Pedaling slowly south along the undeveloped east bank of the river between Red Car Park and the Fletcher Bridge, I saw two amazing things I’d never seen before: 1) a battle brought by a tiny red-winged blackbird to a mighty great blue heron, and 2) a red duck.

Now I’m not sure what angered the miniscule blackbird — maybe the hunting heron was getting too close perhaps to the blackie’s nest in the tall arundo reeds. But that little fella took it to the heron with a full-contact dive-bombing assault. I’m not talking about just flitting around and zooming in only to pull up and avoid touching at that last moment.  It would barrel headlong into the big bird’s side, sometimes coming in for a landing and pecking the heck out of its back and wings before releasing to zoom noisily around some more.

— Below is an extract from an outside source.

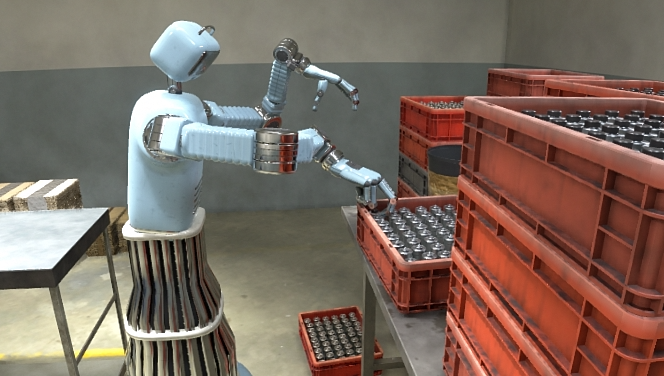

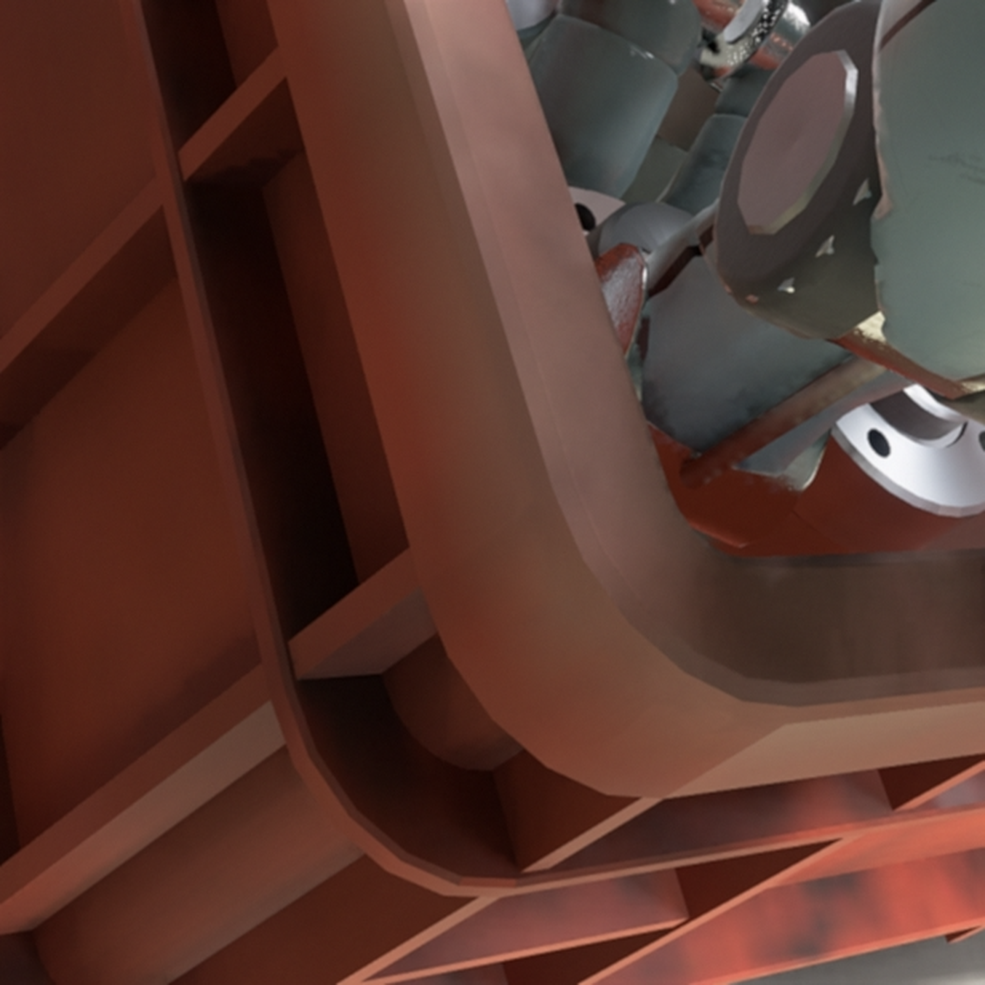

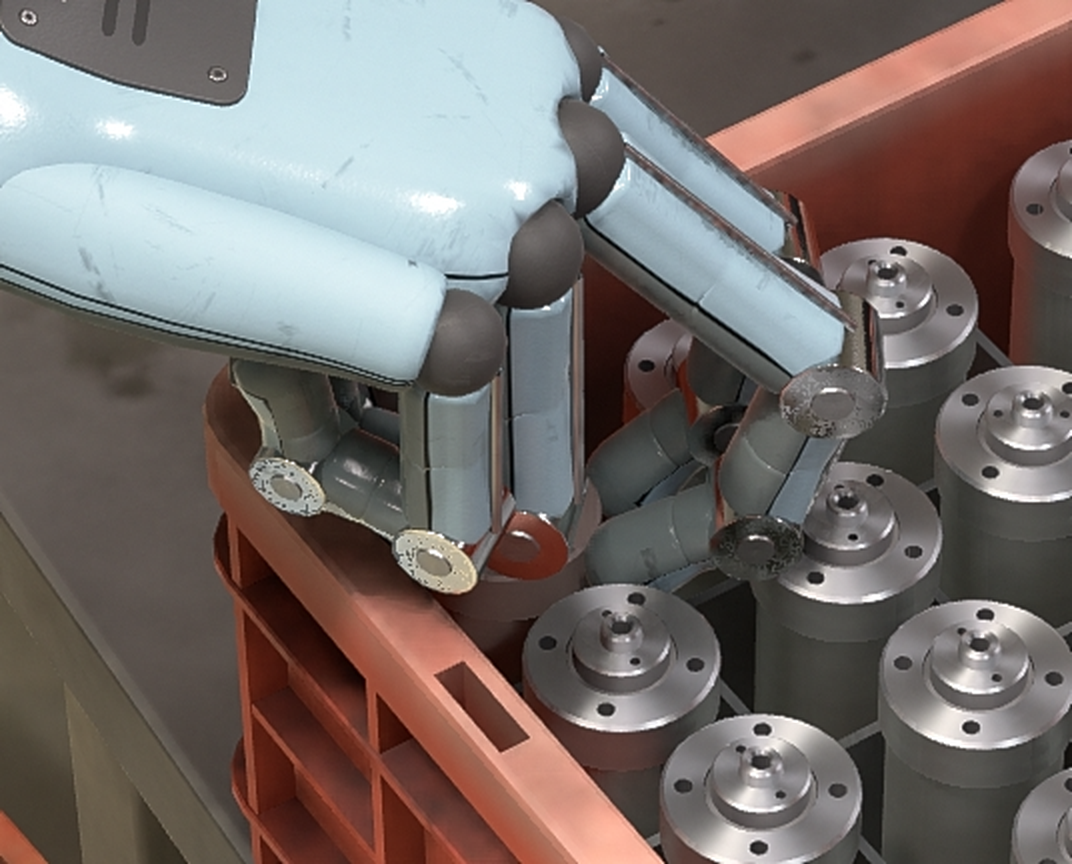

The heron could barely could be bothered — even when the blackie would grab feetfulls of its feathers and have at it. But it did eventually fly off downstream with the blackbird in close pursuit. After touching down and then flying off to a second landing spot the blackbird finally retreated and the heron immediately went stalking the surrounding waters for prey.

And that’s when I saw the red duck. Seriously, its body and head were rusty red and its wings were dark with centers that were white. I don’t know if my presence made it nervous, but it didn’t wait around before getting airborne and moving a safe distance upstream away from me.

Turns out it was a cinnamon teal.

The things you see when you stop and look.